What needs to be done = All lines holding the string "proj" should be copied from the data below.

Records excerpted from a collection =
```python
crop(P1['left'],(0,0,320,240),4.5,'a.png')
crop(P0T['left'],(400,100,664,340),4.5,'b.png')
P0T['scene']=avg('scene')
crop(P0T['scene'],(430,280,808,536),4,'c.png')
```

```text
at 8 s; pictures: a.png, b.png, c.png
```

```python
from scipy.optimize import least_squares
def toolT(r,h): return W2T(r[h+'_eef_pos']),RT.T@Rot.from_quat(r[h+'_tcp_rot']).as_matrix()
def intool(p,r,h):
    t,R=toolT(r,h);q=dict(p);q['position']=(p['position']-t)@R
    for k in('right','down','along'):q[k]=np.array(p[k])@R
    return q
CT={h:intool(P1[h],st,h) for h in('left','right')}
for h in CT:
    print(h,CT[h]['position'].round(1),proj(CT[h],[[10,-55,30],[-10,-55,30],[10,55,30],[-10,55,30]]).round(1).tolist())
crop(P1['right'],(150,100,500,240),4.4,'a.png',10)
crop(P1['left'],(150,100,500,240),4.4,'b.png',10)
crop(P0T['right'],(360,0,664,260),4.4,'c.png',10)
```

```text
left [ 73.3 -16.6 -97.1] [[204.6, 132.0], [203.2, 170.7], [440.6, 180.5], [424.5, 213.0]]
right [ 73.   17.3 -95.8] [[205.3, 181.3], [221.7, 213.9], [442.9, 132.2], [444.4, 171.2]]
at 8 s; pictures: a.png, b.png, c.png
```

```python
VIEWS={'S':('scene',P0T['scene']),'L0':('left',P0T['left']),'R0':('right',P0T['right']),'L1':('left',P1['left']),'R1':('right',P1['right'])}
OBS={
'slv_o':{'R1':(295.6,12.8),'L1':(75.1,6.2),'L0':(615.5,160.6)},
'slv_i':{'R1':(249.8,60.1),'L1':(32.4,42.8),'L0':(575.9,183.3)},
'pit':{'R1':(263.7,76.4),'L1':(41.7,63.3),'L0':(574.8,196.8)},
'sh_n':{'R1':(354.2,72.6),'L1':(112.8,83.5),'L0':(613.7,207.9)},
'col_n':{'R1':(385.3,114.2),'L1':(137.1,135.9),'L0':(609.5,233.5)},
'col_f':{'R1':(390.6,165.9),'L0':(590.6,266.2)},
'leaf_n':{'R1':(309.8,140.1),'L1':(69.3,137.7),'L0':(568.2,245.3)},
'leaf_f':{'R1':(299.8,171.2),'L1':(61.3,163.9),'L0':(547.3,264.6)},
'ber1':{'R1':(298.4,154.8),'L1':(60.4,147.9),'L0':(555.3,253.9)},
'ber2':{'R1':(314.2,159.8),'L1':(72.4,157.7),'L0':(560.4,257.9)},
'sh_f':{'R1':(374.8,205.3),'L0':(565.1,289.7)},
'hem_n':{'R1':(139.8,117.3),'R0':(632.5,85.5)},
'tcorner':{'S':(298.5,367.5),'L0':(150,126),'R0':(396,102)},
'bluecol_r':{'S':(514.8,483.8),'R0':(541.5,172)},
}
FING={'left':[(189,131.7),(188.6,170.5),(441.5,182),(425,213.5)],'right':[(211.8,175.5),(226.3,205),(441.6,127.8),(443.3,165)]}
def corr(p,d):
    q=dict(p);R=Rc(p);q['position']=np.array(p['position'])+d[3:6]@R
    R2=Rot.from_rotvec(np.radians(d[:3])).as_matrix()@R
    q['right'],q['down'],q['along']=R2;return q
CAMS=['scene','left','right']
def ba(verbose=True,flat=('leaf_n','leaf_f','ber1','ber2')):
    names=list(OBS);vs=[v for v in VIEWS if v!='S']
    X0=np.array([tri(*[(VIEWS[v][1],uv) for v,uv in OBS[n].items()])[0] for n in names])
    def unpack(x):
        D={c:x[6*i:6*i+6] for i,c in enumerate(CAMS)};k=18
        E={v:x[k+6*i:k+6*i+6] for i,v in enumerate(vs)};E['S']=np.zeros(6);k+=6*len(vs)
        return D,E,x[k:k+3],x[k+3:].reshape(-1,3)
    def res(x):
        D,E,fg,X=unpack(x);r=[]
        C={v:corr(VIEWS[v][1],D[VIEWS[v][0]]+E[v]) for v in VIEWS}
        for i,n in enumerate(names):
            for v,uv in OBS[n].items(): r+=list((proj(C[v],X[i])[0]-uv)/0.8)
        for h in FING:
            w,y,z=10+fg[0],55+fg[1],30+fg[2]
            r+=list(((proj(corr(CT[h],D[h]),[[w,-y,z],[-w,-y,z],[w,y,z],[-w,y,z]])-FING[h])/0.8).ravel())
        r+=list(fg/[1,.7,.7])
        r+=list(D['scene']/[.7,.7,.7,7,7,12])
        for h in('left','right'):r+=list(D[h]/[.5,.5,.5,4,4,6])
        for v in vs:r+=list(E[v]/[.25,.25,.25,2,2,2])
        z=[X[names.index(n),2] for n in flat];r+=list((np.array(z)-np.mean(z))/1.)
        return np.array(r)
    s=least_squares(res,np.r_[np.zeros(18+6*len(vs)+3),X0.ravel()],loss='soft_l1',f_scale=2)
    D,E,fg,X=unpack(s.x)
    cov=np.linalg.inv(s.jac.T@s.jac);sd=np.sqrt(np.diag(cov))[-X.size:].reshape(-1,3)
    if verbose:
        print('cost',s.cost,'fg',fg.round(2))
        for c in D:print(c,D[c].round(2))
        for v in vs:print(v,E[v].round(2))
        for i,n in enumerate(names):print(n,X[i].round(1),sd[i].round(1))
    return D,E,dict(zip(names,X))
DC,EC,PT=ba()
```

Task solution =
    print(h,CT[h]['position'].round(1),proj(CT[h],[[10,-55,30],[-10,-55,30],[10,55,30],[-10,55,30]]).round(1).tolist())
            for v,uv in OBS[n].items(): r+=list((proj(C[v],X[i])[0]-uv)/0.8)
            r+=list(((proj(corr(CT[h],D[h]),[[w,-y,z],[-w,-y,z],[w,y,z],[-w,y,z]])-FING[h])/0.8).ravel())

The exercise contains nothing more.